Russell Aaron: [00:13:23] whatever.

Yeah,

Jacob Arriola: [00:13:25] so you can do everything you can, but again, you’re limited. Go ahead.

Jason Cosper: [00:13:30] I was going to say that there’s been a lot of talk. No, it’s no problem. there’s been a lot of talk around, how, developers are going to kind of keep their foothold in a post Gutenberg world. Where people can kind of construct their own sites.

Conveniently. I think that that site optimization and helping people understand, how to optimize their site is, is a good Avenue for people to start exploring if they want to still have it. Yeah. The, the, the site builder. Who who basically, you know, we’ll take a theme and, and throw it together who aren’t as, as deeply technical as some developers are.
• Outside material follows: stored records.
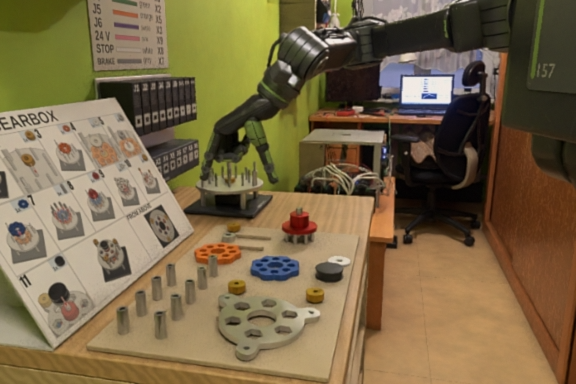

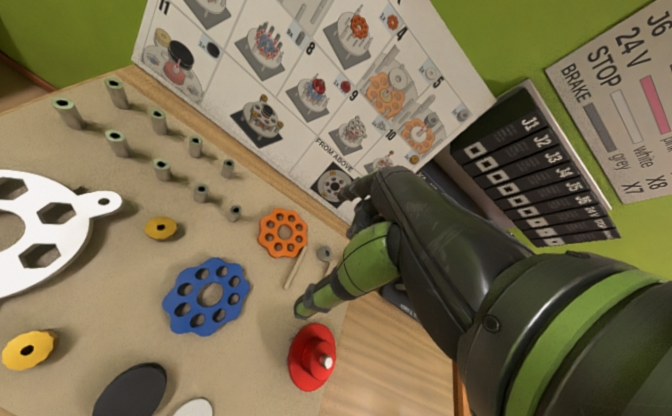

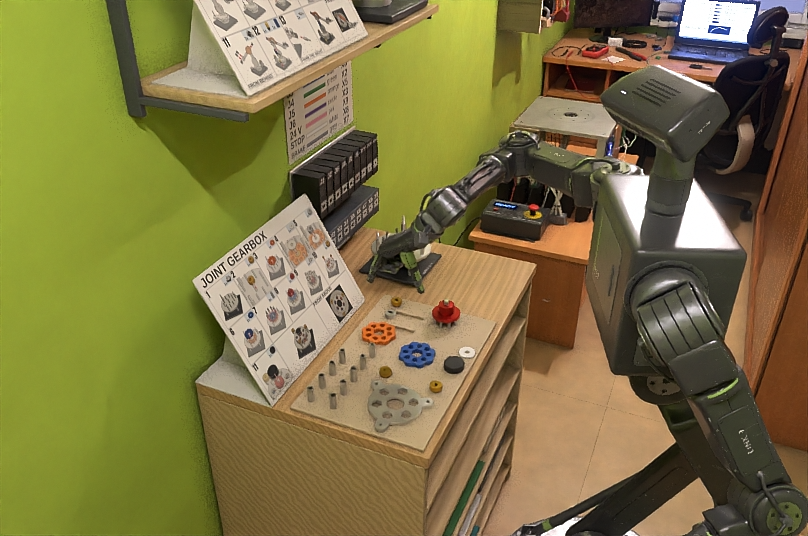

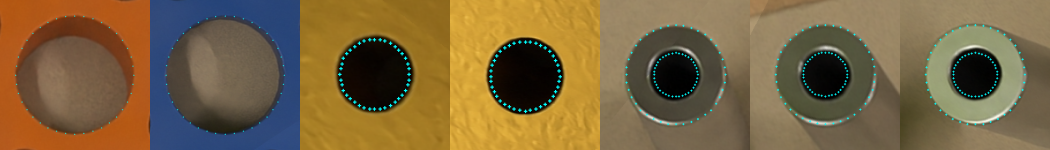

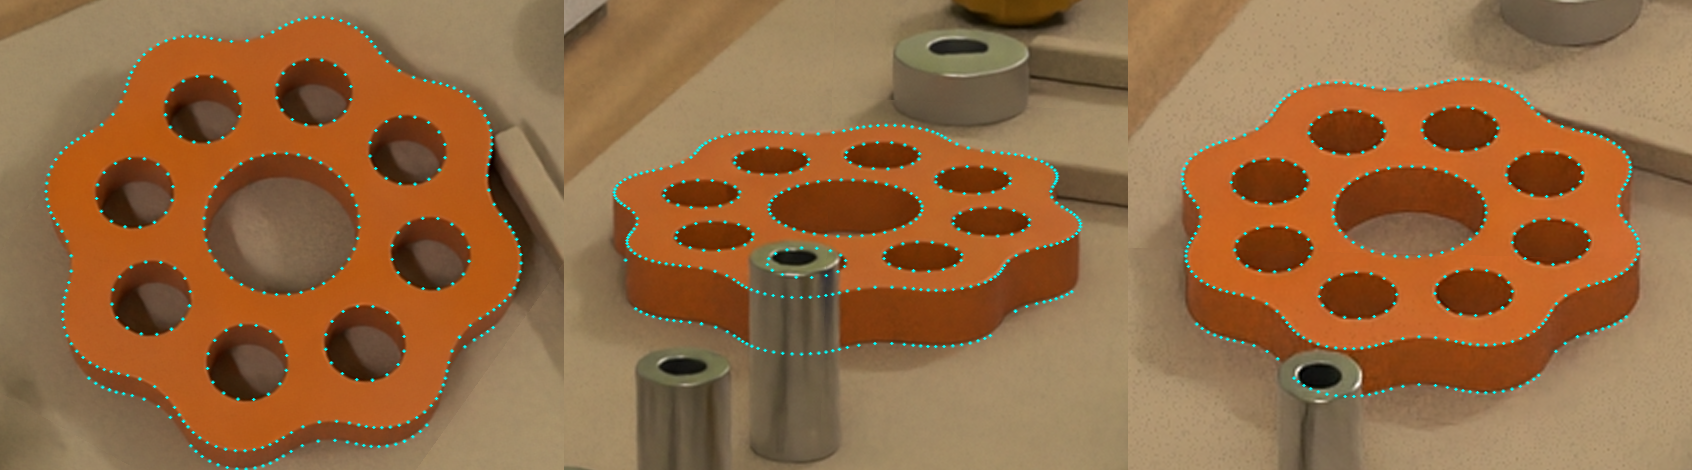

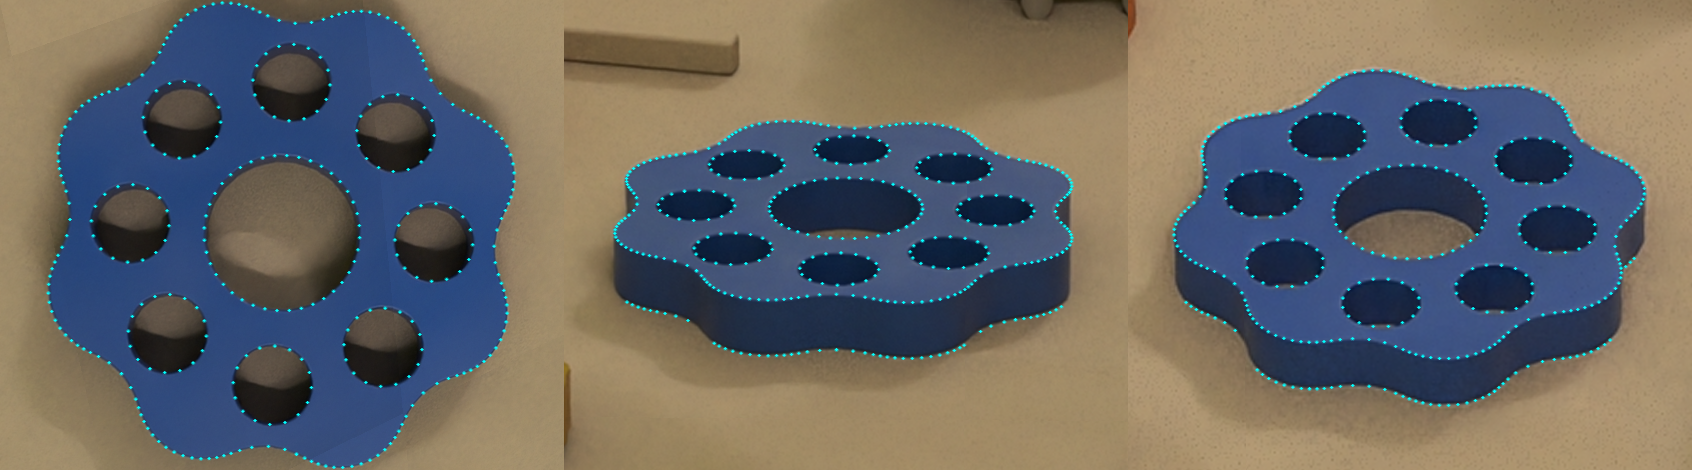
it might be a good idea to start looking into, optimizing and learning, site performance, you know, standards to, to kind of, secure. Your paycheck a

Russell Aaron: [00:14:29] little bit. And if he keeps, you know, having vulnerability is all the time, you know, like you’re, you’re, you’re not going to be using Devi anymore.

You might be using Gutenberg with, with the way that things might be going. So understanding how WordPress core and Gutenberg works and speeding that up can really help doing things like Ella mentor and, and, you know, things down the road. So that’s very interesting that you bring that up, that, that, that, like you can, you can offer this service now speed optimization is the thing you could always offer, but you could just have an optimization shop and that’s all that you do.

That’s, that’s very interesting.

Jacob Arriola: [00:15:07] So, so one of,

Steve Zehngut: [00:15:08] one of the things that,

Russell Aaron: [00:15:10] shots I’m going to call it op shop

Steve Zehngut: [00:15:13] one of the things though. One of the things that a page builder introduces, whatever, no matter what page builder you’re using elemental or BeaverBuilder, it doesn’t matter. all those page builders introduced a page density, right.

And, and an increase in page density. So the amount of HTML that those page builders. W

Jacob Arriola: [00:15:31] create,

Steve Zehngut: [00:15:32] does have a, an impact on your page speed score. Right? And so one of the things that we do is, is, you know, a lot of those sites that we we’re kind of moving away from, page builders, by using, you know, much slimmer frameworks, like a tailwind CSS, we’re purging the CSS to make sure that the CSS is as small as possible.

And all those things are important because we, we mentioned third-party scripts, you know, the third party scripts. I’m in third party or excuse me,

Jacob Arriola: [00:15:58] external CSS,

Steve Zehngut: [00:15:59] those all affect that page speed score.

Russell Aaron: [00:16:01] So, so when, when you’re looking on GT metrics and it shows you like your page speed, and it says 1.8 and then it shows you the size of the page.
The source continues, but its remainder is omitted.